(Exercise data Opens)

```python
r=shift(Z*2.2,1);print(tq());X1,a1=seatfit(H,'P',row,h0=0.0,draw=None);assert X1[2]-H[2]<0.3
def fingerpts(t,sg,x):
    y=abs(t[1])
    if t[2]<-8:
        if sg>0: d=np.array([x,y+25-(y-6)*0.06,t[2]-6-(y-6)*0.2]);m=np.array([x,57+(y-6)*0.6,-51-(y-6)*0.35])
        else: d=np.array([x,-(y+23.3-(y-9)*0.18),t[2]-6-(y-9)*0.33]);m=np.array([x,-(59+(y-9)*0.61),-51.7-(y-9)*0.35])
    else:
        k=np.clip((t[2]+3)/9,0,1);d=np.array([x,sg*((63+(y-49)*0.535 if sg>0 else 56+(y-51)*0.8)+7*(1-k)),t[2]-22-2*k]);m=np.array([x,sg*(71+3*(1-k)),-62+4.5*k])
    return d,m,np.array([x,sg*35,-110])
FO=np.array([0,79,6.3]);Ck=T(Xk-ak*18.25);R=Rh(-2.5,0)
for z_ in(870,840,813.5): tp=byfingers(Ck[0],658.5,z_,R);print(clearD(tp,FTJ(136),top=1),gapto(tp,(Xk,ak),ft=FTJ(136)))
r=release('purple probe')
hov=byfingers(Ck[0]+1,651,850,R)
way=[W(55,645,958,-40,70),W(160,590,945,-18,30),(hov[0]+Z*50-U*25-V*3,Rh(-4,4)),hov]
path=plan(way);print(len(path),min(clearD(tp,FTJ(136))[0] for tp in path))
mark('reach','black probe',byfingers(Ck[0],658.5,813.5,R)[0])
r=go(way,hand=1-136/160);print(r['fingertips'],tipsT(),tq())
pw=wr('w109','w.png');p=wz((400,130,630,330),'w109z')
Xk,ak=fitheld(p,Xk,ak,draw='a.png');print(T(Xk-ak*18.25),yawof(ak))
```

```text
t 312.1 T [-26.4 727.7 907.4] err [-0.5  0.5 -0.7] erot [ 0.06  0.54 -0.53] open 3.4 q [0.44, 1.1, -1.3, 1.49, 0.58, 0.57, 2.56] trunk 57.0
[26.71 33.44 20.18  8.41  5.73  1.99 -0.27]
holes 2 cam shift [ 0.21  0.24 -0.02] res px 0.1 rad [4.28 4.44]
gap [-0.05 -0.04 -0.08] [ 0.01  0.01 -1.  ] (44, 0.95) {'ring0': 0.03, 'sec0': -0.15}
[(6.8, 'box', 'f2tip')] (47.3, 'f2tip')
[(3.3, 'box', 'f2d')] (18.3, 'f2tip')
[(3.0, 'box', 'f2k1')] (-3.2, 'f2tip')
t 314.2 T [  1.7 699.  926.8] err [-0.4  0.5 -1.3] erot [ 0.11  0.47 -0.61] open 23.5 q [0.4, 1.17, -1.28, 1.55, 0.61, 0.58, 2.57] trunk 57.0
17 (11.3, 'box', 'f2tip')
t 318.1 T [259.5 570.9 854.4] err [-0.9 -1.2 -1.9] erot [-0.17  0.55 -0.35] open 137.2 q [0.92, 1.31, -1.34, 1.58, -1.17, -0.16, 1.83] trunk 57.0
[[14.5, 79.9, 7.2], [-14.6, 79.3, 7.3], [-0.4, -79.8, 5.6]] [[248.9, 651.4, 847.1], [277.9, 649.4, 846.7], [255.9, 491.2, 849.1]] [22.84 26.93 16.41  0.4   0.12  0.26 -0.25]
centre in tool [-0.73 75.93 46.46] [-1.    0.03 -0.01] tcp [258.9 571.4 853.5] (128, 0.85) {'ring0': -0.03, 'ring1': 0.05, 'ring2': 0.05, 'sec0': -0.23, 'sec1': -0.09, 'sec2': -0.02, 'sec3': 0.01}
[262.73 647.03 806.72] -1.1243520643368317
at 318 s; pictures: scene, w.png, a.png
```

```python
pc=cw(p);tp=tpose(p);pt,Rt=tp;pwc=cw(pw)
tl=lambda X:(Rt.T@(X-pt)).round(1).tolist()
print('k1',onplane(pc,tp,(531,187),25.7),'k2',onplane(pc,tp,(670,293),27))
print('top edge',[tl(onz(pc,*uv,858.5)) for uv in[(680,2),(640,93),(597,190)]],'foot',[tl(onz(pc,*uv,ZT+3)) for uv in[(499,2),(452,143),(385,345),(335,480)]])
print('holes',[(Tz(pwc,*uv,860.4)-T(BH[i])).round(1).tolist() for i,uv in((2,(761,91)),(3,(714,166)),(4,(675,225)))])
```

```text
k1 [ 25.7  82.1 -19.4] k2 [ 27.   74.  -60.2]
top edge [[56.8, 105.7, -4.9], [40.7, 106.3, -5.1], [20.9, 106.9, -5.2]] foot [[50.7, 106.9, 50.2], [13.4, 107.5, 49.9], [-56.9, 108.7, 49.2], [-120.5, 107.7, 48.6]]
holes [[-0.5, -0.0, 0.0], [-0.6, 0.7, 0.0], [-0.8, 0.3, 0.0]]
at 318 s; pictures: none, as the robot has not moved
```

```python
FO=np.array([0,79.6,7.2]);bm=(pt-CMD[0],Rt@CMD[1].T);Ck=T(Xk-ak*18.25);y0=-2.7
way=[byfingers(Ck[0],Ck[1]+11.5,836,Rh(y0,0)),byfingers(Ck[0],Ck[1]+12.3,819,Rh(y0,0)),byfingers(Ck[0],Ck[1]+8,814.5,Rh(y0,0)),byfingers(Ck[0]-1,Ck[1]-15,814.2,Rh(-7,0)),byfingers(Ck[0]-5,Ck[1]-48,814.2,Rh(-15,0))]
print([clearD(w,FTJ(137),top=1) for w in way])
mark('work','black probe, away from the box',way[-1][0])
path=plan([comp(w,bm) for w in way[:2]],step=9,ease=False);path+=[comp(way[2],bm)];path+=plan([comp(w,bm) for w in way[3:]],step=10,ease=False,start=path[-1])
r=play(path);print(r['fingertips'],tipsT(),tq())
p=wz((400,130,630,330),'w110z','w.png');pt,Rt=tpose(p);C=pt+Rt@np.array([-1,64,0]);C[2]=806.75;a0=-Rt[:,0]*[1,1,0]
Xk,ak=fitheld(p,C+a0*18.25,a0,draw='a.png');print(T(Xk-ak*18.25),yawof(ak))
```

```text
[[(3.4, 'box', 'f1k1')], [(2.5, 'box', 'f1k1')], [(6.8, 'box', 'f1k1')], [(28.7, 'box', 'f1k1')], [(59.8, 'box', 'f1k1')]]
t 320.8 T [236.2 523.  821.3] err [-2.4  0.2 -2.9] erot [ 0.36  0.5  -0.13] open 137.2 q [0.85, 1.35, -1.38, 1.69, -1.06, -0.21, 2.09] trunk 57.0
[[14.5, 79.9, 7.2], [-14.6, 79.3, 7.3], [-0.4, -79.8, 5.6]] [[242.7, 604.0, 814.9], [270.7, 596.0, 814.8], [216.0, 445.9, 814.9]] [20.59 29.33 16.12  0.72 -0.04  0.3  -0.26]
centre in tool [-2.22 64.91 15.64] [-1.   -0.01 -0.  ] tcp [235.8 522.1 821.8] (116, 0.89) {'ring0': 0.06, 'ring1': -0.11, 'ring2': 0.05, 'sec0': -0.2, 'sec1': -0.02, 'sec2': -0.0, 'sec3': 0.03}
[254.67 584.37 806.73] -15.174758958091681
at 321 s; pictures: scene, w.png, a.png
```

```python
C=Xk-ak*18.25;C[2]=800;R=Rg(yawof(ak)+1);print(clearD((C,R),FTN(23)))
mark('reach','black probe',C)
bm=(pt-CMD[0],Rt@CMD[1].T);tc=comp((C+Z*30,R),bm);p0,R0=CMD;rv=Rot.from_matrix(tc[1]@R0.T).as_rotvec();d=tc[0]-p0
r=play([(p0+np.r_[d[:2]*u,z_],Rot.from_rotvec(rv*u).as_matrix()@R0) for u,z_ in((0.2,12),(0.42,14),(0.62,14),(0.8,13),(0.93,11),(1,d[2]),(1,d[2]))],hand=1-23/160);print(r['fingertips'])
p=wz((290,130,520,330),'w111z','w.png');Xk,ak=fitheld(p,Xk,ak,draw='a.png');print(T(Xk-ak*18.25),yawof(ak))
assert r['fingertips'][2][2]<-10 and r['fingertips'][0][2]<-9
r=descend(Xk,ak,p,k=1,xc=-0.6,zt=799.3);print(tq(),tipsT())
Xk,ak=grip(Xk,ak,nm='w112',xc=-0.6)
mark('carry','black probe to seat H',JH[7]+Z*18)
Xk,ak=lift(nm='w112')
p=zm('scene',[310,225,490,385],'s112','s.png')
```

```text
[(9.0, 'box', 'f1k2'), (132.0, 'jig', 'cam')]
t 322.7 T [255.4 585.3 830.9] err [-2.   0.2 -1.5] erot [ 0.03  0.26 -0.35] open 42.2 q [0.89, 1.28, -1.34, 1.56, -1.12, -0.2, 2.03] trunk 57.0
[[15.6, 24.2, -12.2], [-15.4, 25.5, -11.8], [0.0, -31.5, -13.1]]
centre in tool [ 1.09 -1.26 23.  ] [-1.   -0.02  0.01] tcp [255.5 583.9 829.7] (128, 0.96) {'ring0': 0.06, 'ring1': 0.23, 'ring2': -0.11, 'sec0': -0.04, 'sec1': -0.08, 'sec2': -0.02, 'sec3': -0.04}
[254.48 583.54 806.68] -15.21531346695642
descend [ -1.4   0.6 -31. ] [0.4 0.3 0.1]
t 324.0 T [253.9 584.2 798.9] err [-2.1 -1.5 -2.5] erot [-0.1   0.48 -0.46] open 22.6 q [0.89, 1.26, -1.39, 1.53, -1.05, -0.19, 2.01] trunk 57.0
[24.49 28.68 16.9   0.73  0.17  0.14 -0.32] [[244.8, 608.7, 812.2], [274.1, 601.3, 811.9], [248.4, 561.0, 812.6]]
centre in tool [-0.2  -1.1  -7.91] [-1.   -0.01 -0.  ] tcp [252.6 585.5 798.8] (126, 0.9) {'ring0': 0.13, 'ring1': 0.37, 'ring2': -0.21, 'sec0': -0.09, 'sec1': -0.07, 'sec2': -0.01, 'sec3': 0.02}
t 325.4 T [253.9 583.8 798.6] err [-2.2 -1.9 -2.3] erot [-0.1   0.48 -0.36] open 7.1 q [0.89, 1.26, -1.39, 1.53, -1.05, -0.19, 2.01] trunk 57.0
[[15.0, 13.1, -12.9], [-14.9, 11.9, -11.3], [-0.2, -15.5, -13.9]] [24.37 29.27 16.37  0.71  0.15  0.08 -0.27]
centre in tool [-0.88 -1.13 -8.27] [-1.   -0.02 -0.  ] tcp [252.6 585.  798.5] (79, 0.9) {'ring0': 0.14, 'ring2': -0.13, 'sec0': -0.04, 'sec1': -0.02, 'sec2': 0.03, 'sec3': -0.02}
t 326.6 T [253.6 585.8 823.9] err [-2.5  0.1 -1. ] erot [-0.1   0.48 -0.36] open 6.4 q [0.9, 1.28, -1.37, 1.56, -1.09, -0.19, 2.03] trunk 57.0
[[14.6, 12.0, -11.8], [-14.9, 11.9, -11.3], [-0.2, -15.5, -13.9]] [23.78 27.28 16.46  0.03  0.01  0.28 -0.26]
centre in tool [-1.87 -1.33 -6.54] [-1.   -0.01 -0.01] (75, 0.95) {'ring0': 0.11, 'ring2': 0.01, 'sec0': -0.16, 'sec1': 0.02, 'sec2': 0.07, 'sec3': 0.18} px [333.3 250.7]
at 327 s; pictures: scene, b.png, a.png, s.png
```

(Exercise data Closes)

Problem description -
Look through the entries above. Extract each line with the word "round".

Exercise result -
tl=lambda X:(Rt.T@(X-pt)).round(1).tolist()
print('holes',[(Tz(pwc,*uv,860.4)-T(BH[i])).round(1).tolist() for i,uv in((2,(761,91)),(3,(714,166)),(4,(675,225)))])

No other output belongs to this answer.